13. Bacterial vector according to one claim 8, wherein the transgene is selected from the group comprising homologous genes, pro-drug converting enzyme genes, genes encoding interleukins, IL-2, IL-12, IL-21, IFN-λ, IFN-α, IFN-β, and IFN-γ, GM-CSF, TNF-α, and/or TGF-β, nucleic acid sequences encoding an angiogenesis inhibitor, thrombospondin-1, endostatin, and/or angiopoietin-2, nucleic acid sequences encoding a bacterial toxin, colicin, shiga-like toxin, α-toxin and/or Parton-Valentine leukocidin of Staphylococcus aureus, and nucleic acid sequences encoding a prodrug converting enzyme, cytosine deaminase, carboxypeptidase G2, and/or purine-deoxynucleoside phosphorylase.

14. Method for the production of a pharmaceutical composition comprising a bacterial vector for use as a medicament for the treatment of solid tumours, characterized by genetically manipulating a bacterial vector by introducing a nucleotide construct containing an expression cassette for a transgene, which expression cassette contains a bacterial promoter comprising a promoter element having a nucleotide sequence corresponding to corresponding to the sequence of the position weight matrix Position A C G T 1 0.00 461.86 0.00 173.20 2 85.48 85.48 0.00 64.11 3 14.14 14.14 35.36 14.14 4 0.00 131.60 0.00 592.18 5 241.75 0.00 69.07 69.07 6 45.21 0.00 90.42 361.68 7 0.00 0.00 173.20 461.86 8 78.03 0.00 0.00 780.25 9 0.00 78.03 0.00 780.25 10 203.35 0.00 33.89 135.56 11 0.00 0.00 0.00 1100.00 12 90.42 0.00 45.21 361.68 13 131.60 0.00 0.00 592.18 14 510.36 0.00 56.71 56.71 15 52.52 10.50 31.51 21.01 16 1100.00 0.00 0.00 0.00 17 50.51 101.02 126.27 0.00 18 251.49 0.00 301.79 0.00 19 131.60 0.00 0.00 592.18 20 361.68 0.00 45.21 90.42 21 461.86 173.20 0.00 0.00

with the proviso that the sum of the matrix values for each nucleotide is at least 7460, or its reverse complementary sequence.

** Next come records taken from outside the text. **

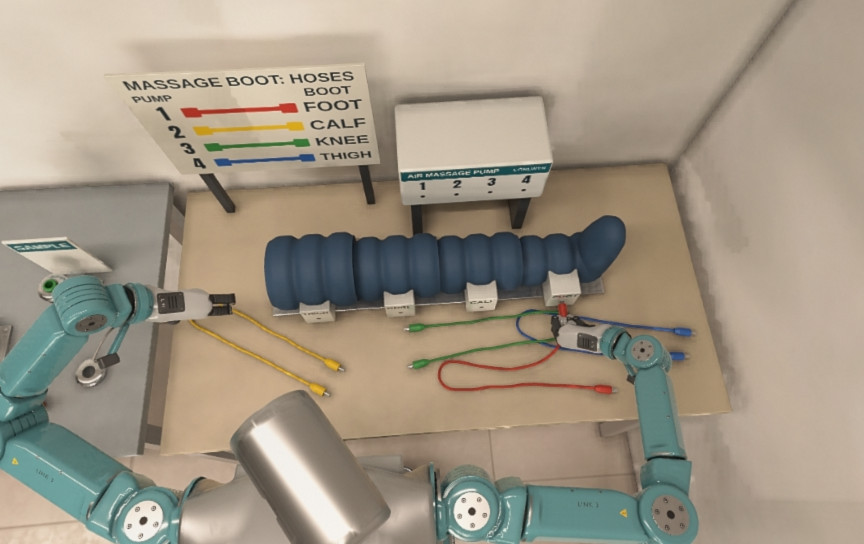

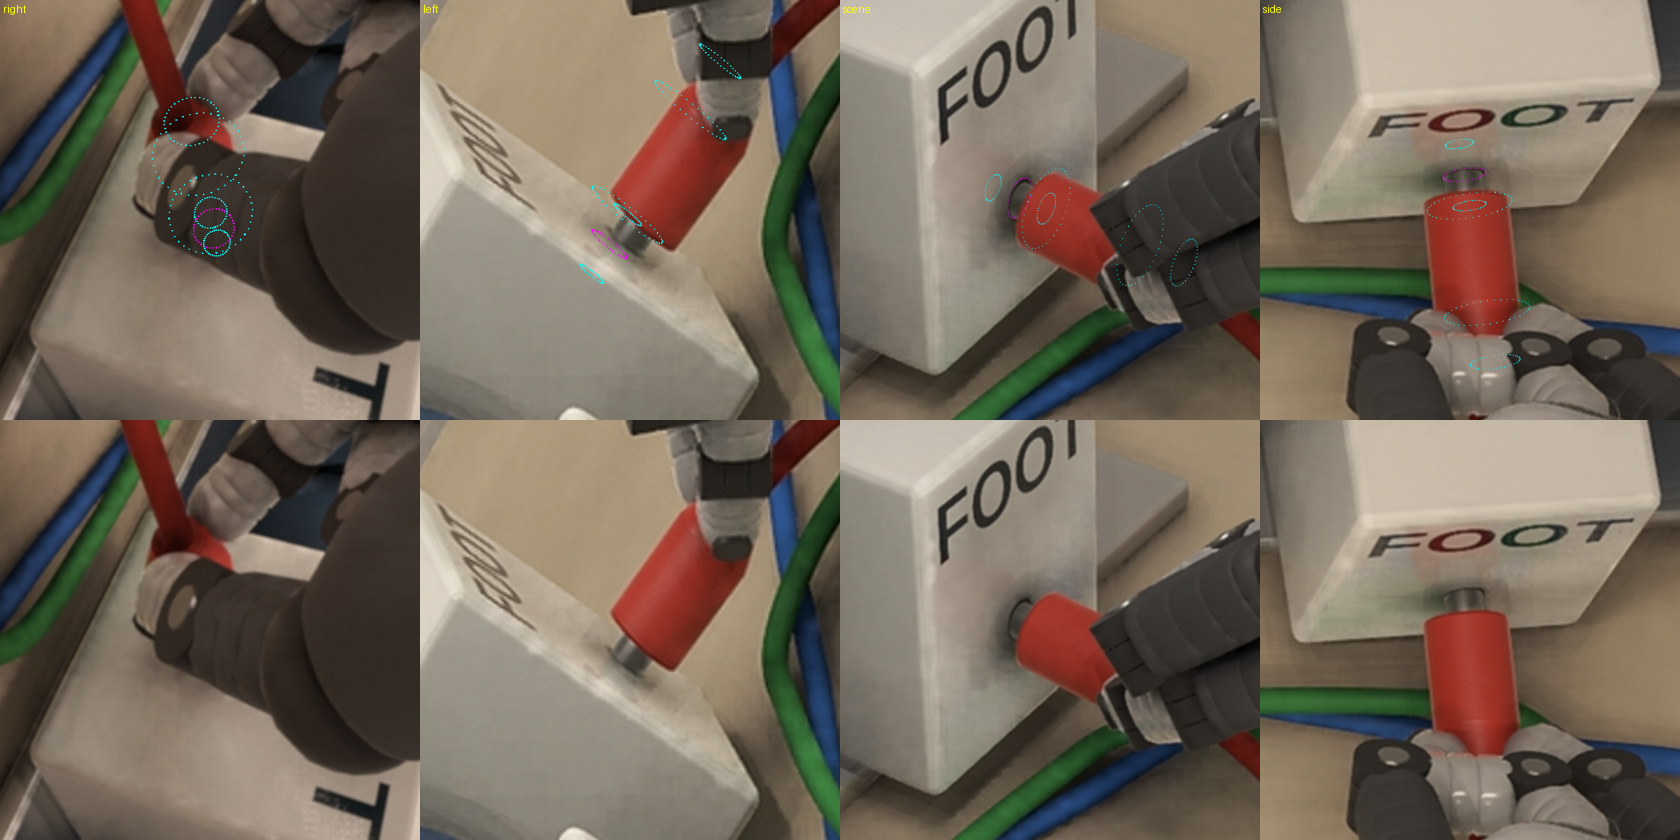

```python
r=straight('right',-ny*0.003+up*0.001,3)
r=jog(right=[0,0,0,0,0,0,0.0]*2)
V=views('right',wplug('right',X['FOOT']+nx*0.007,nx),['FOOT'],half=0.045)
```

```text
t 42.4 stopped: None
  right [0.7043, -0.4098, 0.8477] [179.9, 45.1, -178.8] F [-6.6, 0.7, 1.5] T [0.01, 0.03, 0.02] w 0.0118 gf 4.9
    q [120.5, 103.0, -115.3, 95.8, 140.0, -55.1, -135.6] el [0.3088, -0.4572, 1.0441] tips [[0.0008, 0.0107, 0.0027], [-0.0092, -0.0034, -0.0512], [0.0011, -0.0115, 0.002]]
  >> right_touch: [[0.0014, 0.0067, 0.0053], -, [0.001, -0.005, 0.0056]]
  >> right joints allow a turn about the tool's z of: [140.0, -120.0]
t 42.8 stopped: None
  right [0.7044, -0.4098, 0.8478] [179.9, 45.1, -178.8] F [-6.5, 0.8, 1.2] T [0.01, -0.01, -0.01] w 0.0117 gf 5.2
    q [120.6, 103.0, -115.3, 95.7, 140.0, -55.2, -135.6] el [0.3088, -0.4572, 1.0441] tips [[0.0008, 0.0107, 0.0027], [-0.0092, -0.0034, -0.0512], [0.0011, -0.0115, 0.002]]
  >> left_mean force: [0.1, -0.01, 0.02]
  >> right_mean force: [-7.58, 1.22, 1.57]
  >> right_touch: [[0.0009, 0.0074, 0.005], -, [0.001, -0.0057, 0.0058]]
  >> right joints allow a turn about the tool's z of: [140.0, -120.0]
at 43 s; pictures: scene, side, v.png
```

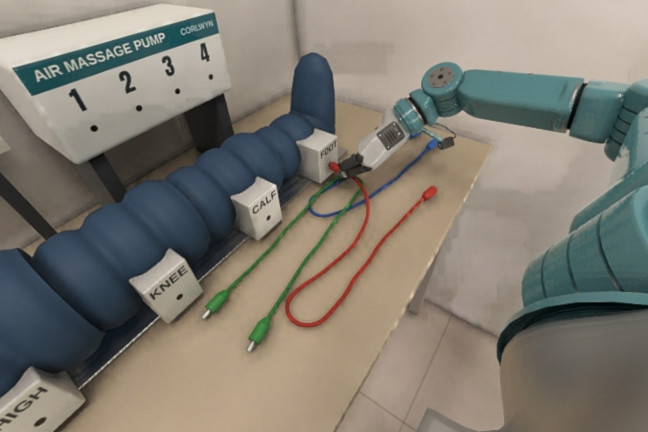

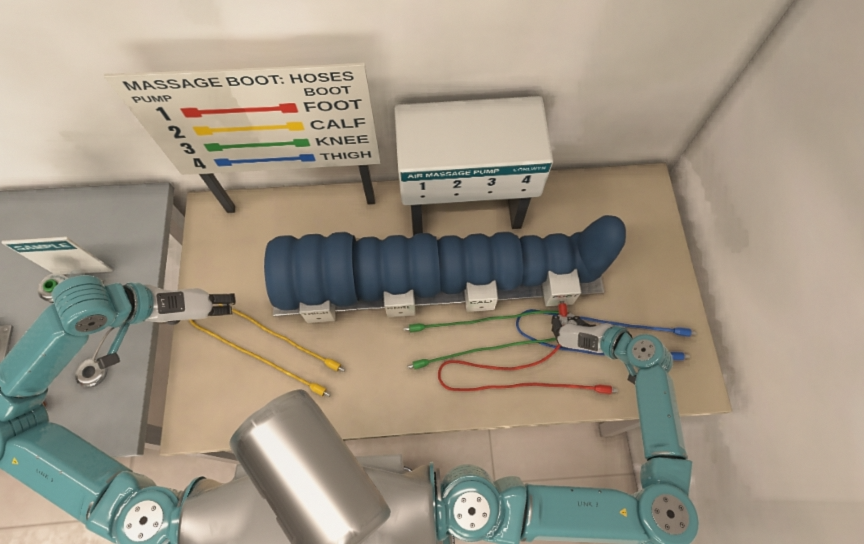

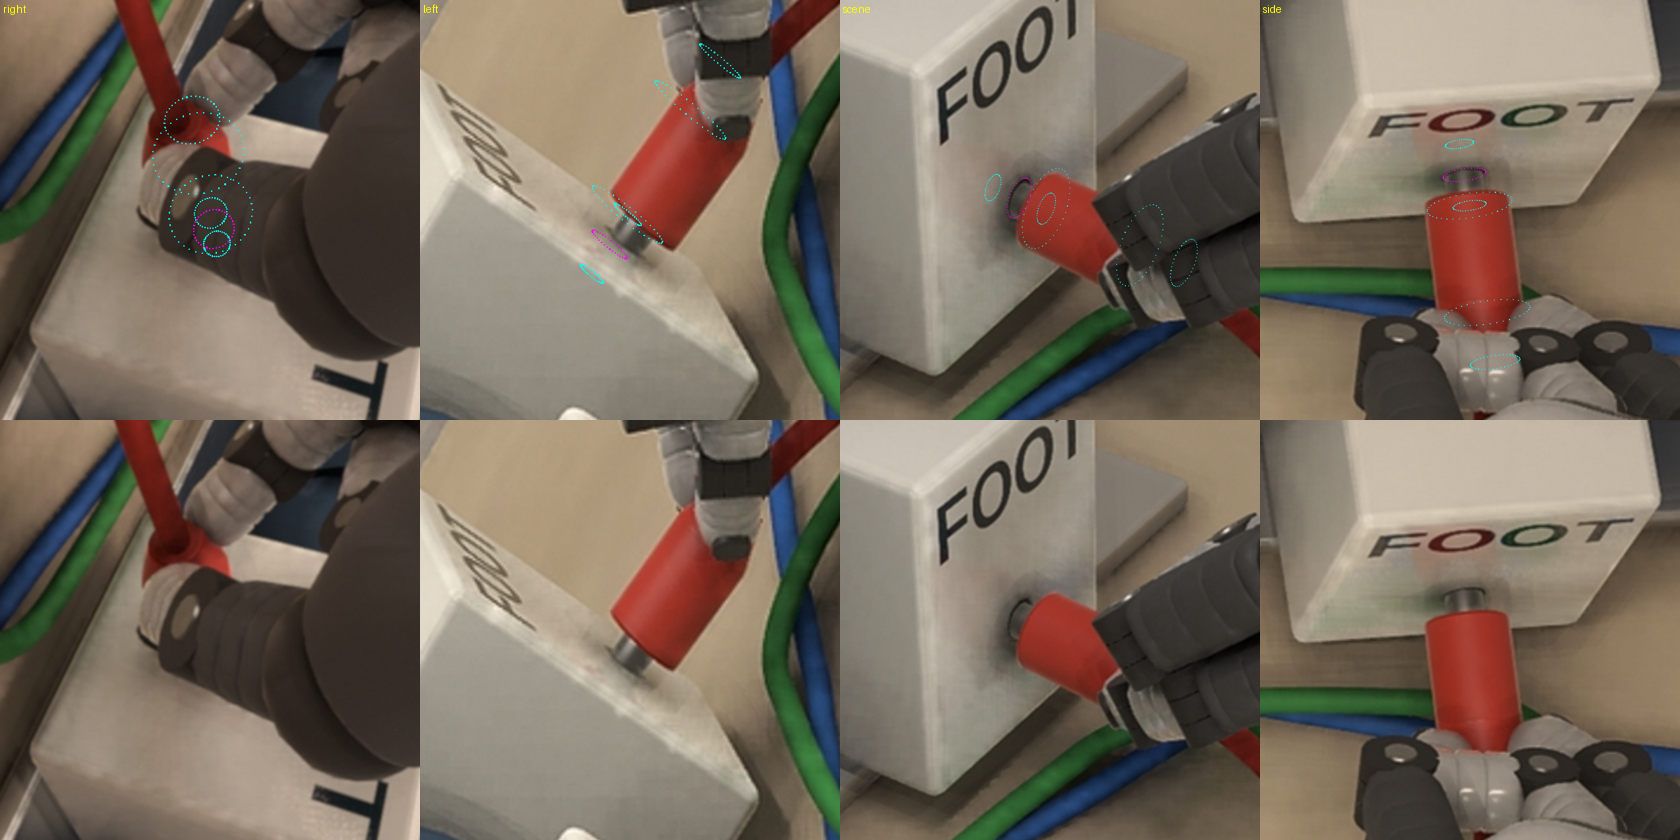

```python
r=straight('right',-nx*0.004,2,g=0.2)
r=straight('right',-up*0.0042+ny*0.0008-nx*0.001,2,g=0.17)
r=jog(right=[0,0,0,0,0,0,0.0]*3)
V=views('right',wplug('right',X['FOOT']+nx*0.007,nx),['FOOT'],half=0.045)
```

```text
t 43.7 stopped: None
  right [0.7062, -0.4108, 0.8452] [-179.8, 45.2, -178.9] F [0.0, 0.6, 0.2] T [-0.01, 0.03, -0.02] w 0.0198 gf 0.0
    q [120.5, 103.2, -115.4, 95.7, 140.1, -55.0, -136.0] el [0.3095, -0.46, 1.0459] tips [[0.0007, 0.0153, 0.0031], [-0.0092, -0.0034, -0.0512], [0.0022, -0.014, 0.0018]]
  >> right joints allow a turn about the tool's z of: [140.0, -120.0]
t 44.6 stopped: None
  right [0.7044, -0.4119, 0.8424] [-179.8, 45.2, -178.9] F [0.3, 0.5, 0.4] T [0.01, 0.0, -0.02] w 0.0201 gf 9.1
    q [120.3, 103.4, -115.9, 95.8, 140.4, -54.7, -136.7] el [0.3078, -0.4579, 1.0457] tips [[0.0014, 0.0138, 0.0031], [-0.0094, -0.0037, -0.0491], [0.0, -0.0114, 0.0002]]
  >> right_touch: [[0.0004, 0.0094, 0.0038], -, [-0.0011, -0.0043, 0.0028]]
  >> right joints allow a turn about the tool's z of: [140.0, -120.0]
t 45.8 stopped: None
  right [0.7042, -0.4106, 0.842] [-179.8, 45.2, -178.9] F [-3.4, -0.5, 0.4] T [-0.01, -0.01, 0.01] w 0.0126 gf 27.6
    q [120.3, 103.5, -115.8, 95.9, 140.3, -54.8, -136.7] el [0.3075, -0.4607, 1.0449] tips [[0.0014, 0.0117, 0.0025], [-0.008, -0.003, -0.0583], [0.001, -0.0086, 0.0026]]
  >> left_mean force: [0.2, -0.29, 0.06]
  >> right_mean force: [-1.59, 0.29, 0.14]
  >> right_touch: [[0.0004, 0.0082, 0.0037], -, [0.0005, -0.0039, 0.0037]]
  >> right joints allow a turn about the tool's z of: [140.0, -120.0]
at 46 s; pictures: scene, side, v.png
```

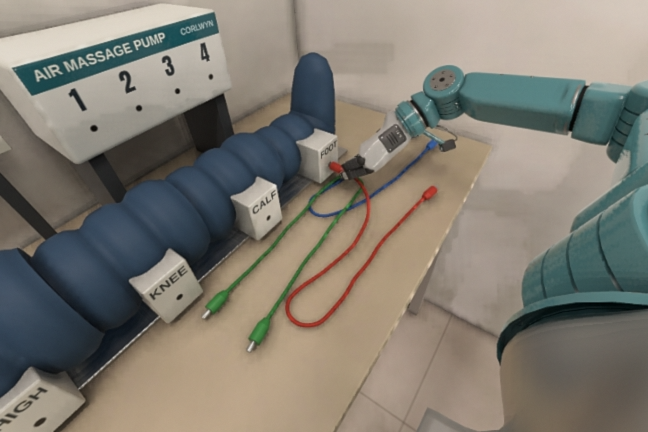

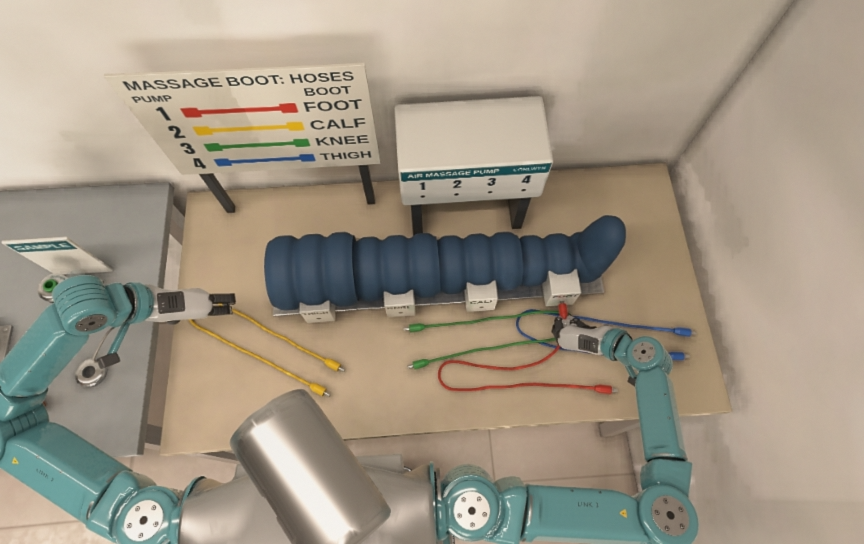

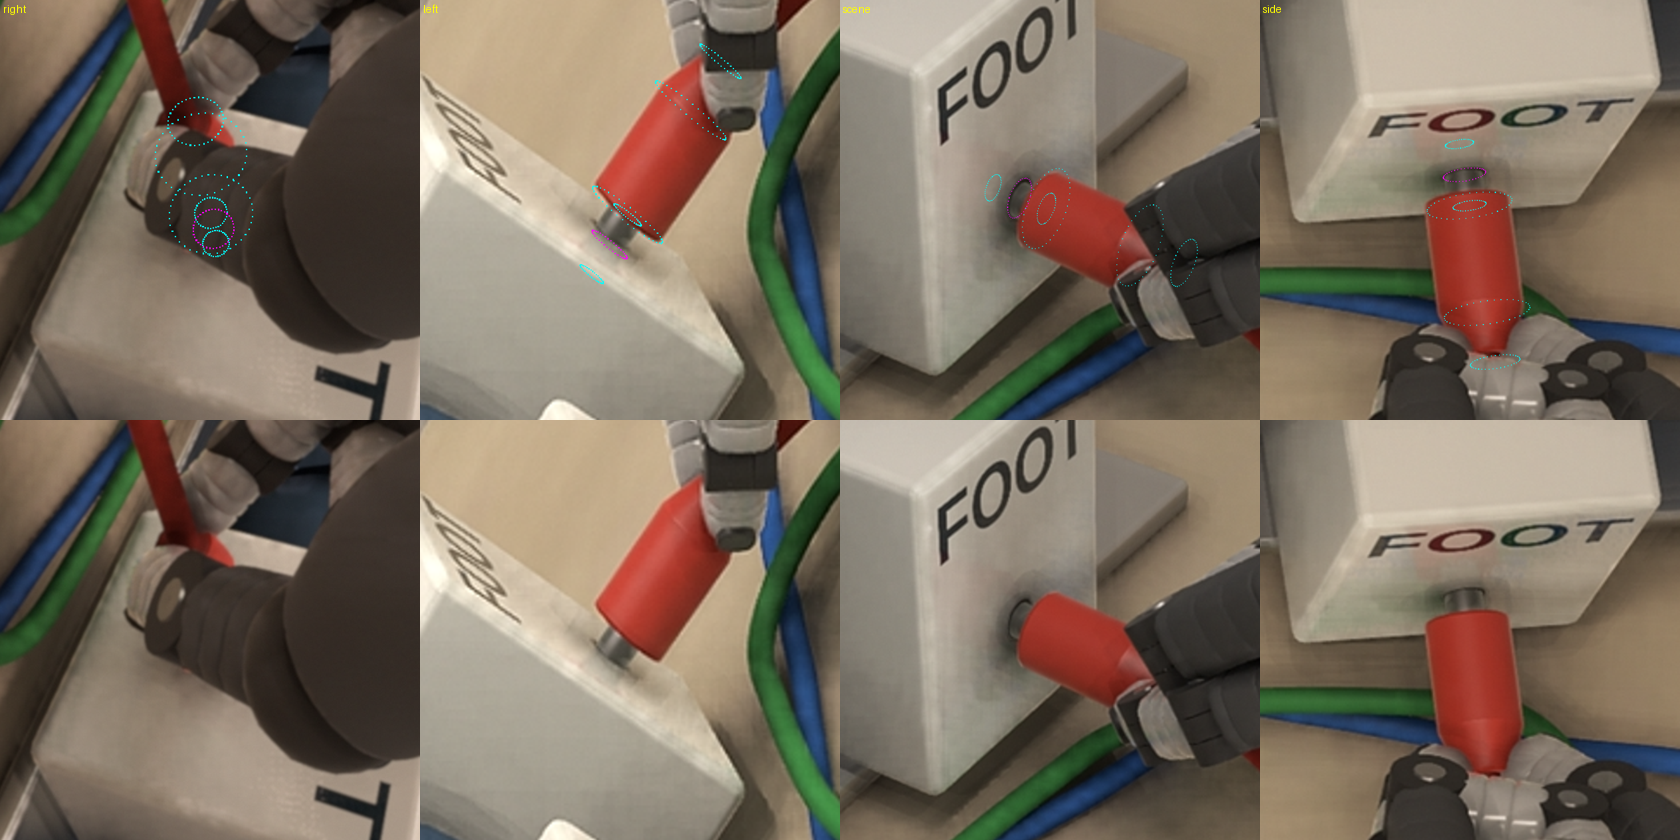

15. Method according to claim 14, characterized in that the nucleotide sequence of the promoter element further corresponds to YHNYDTKTTWTTWANASRWAM (SEQ ID No. 1), wherein non-standard nucleotides are represented as follows: R is G or A, Y is T or C, M is A or C, K is G or T, W is A or T, S is G or C, B is T or G or C, V is A or G or C, H is A or T or C, D is A or T or G, and N is A or T or G or C.

16. Method according to claim 14, wherein the transgene is selected from the group comprising homologous genes, pro-drug converting enzyme genes, genes encoding interleukins, IL-2, IL-12, IL-21, IFN-λ, IFN-α, IFN-β, and IFN-γ, GM-CSF, TNF-α, and/or TGF-β, nucleic acid sequences encoding an angiogenesis inhibitor, thrombospondin-1, endostatin, and/or angiopoietin-2, nucleic acid sequences encoding a bacterial toxin, colicin, shiga-like toxin, α-toxin and/or Parton-Valentine leukocidin of Staphylococcus aureus, and nucleic acid sequences encoding a prodrug converting enzyme, cytosine deaminase, carboxypeptidase G2, and/or purine-deoxynucleoside phosphorylase.